Raise your hand if you’ve ever found yourself hauling home enormous baby contraptions after being lured in by the packaging’s marketing claims. Insert sheepish hand-raise here.
There are swings, seats, and walkers aplenty, all promising to delight, entertain, and encourage baby toward the next developmental milestone. And what parent wouldn’t want to support growth and learning — especially if all that was involved was an easy item purchase?
Lori Grisez, a board-certified pediatrics clinical specialist and developmental therapist at Nationwide Children’s Hospital, wants parents to reconsider their purchases.
“From a movement and developmental standpoint, there is no benefit to using container equipment in order to help your child achieve new motor skills,” she said. According to Lori and the research behind her, any item that restricts baby’s movements is not only void of developmental benefit — but it can also lead to delays.
Take infant chairs, for example. These seemingly harmless contraptions allow baby to have a seat at the table, practically sitting upright with the rest of the family. However, when young babies are placed in infant chairs, they are not learning to sit. As the packaging claims, they are passively positioned in a way they are simply not ready for — never having a chance to strengthen their trunk muscles.
To Lori, this is the harmful side of our baby devices. When we rely on containers, our little ones are missing out on a critical opportunity — the chance to use many of the muscles they need to try to learn to sit up, roll around, and move.
“Movement is the start for all the other learning activities. So, when a child can roll over, they then have the ability to access their own toys. As they start to crawl, they move across the floor and explore their environment,” Lori explained. “Babies may hear communication from you that no, they’re not allowed to get into that toy, etc. So, movement is definitely important in and of itself, but it also drives a lot of cognition and communication that is critical for babies.”
What’s more, overusing such equipment not only prevents normal development, but it may also lead to plagiocephaly or torticollis — conditions that result from baby maintaining the same head and neck positions.
Use Containers for Safety
Are you ready to take your baby contraptions out to the trash? No need to get that extreme.

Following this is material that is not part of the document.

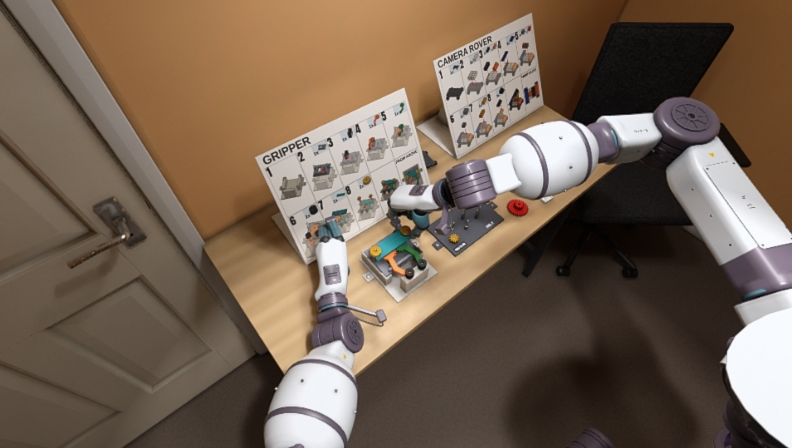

According to Lori, container devices can have a place in baby’s life, just as long as we reframe our understanding of them.

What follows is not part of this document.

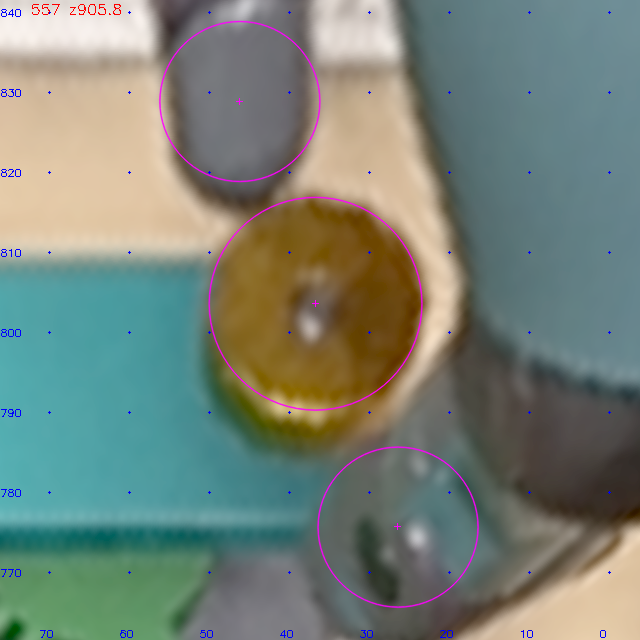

“The biggest thing is recognizing the need to use equipment for safety,” Lori said. “So, if your choice is between holding your child while making hot food or having her in some sort of position where she can remain safe, then the appropriate decision is to contain your child for a few minutes.”
But be mindful of how much time baby spends in these devices and offset it with enough free exploration down on the floor. When it comes to equipment use, Lori encourages parents to lead with a simple question: how much time is your baby not spending on the floor because he or she is contained in some fashion?
To Lori, this floor time is key to supporting growth and development. All it takes is a few minute sessions several times throughout the day. Time spent on the floor allows babies to wiggle, explore, stretch, and kick, all simple actions that support healthy development. If your home is not suitable for floor play, Lori recommends popping baby in a pack ’n play or portable play yard — anything that allows for freedom of movement while still keeping baby safe from older siblings or pets.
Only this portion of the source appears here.